The dendrogram is pretty messy and impossible to interpret. However, we can zoom in on portions of it.

Dendrogram Zoom 1

The numbers represent rows in our dataset. If we query, for example, rows 307 and 324, we see they correspond to the 1912 Reds and the 1913 Pirates. Therefore, we can say that the most similar team to the 1912 Reds was the 1913 Pirates!

Let’s zoom into one more area of the dendrogram.

Dendrogram Zoom 2

If we query rows 944 and 768, we find that the 1940 Giants were most similar to the…1951 Giants! With one exception, of course: The 1940 team didn’t have Bobby Thomson’s famous “shot heard ’round the world”!

Principal Components Analysis

We did all of this work on 19 variables. Would it have been possible to cluster teams using a smaller number of variables? Possibly. To close the analysis, I conducted principal components analysis (PCA) on the dataset. Essentially, principal components are buckets that combine features to explain variability in data. In this case, the idea is to see if we could conduct the analysis with fewer than 19 variables and still retain the information contained in the original data.

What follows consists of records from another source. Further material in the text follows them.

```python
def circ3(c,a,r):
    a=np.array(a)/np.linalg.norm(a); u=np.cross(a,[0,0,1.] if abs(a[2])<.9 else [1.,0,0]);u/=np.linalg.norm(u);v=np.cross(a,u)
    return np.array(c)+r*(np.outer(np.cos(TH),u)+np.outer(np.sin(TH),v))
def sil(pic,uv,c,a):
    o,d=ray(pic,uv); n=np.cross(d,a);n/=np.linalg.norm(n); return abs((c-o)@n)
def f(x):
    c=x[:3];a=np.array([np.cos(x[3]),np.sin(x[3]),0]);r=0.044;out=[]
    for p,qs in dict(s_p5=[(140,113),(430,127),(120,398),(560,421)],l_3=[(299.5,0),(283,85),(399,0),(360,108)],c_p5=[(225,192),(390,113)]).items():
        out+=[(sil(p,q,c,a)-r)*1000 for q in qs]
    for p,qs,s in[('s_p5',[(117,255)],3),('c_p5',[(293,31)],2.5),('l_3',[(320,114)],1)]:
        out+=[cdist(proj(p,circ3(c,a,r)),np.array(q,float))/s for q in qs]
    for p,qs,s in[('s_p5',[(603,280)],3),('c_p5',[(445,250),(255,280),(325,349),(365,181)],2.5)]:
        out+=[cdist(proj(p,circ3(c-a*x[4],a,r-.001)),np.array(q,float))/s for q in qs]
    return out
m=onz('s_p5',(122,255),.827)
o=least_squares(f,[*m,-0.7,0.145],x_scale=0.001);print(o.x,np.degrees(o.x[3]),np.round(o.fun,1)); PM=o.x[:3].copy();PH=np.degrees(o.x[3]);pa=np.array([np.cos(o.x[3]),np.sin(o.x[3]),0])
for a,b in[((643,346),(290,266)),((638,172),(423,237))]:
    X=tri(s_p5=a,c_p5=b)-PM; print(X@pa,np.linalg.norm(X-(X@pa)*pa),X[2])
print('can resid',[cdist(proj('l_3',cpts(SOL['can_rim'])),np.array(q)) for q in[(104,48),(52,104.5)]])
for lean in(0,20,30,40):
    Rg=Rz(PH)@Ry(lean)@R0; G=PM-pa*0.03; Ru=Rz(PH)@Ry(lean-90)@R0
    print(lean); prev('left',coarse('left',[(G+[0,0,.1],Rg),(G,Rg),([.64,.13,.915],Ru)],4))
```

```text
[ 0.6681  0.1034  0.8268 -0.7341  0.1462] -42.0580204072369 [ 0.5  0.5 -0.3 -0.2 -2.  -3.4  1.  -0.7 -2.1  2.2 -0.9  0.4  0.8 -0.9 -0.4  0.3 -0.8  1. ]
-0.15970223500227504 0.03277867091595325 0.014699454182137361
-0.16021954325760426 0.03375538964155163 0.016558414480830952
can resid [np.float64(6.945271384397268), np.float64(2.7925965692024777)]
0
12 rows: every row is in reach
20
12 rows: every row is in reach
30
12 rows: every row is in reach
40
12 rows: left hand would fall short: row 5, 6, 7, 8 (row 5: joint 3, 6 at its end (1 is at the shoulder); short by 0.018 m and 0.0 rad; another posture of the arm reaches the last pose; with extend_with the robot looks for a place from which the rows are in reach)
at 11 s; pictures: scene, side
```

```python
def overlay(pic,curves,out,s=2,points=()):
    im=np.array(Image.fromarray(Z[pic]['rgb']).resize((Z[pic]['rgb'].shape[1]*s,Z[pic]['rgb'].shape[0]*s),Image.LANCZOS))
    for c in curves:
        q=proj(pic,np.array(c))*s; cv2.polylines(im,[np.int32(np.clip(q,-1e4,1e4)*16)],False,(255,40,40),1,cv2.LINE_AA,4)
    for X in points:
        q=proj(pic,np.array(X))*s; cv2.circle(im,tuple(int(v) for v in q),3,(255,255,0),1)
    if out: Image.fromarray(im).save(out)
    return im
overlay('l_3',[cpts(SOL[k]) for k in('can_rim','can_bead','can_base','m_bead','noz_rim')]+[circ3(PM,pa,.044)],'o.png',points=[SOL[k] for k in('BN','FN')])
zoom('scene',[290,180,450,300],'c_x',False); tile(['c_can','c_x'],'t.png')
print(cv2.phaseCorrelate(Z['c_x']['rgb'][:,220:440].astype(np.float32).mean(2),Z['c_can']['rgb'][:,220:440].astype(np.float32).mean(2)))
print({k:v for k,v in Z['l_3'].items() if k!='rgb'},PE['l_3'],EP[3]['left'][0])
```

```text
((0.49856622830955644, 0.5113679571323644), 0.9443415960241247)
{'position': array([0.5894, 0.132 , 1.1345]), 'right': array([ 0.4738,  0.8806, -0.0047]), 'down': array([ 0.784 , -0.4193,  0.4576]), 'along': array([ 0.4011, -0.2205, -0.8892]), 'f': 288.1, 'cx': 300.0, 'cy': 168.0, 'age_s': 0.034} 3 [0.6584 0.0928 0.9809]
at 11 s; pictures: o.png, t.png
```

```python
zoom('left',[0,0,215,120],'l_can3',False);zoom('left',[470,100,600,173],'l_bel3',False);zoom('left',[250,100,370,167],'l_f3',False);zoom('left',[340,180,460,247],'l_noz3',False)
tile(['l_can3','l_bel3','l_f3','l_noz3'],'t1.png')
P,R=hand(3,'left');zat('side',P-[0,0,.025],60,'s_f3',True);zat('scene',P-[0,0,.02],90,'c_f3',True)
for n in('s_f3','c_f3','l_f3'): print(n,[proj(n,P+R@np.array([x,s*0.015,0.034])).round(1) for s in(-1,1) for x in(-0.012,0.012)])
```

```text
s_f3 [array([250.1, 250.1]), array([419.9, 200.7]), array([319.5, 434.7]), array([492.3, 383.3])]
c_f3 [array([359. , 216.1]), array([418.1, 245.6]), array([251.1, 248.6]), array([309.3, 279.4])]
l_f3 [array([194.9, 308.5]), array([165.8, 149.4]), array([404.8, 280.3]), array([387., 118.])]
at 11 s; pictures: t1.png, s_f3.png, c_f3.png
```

Inspecting the chart below, we see that the first two principal components retain 62% of the variability in the data, and it takes seven principal components to capture 90% of the variability. So, it appears we could conduct the analysis, should we so choose, on a smaller set of features and still retain most of the variability from the original data.

PCA Scree Plot

The charts below show the variables that contribute most to the first two components. In my view, these components don’t tell a cohesive story. If we restricted the analysis to recent decades, mitigating the effects of the game changing over time, these results could be quite different.

PCA 1 Variables

PCA 2 Variables

Lastly, I plotted a factor map, often called a biplot, of how the variables contribute to the first two principal components. Features that are close together on the map have similar impact on the first two principle components. For example, HRA and HA are both at approximately 0.75 on the x-axis (PCA 1) and at roughly -0.45 on the y-axis (PCA 2). And if we review the charts above, we notice that HRA and HR are right next to each other.

Factor Map

And that’s a wrap! Coming up, we’ll heavily dive into predictions using machine learning algorithms.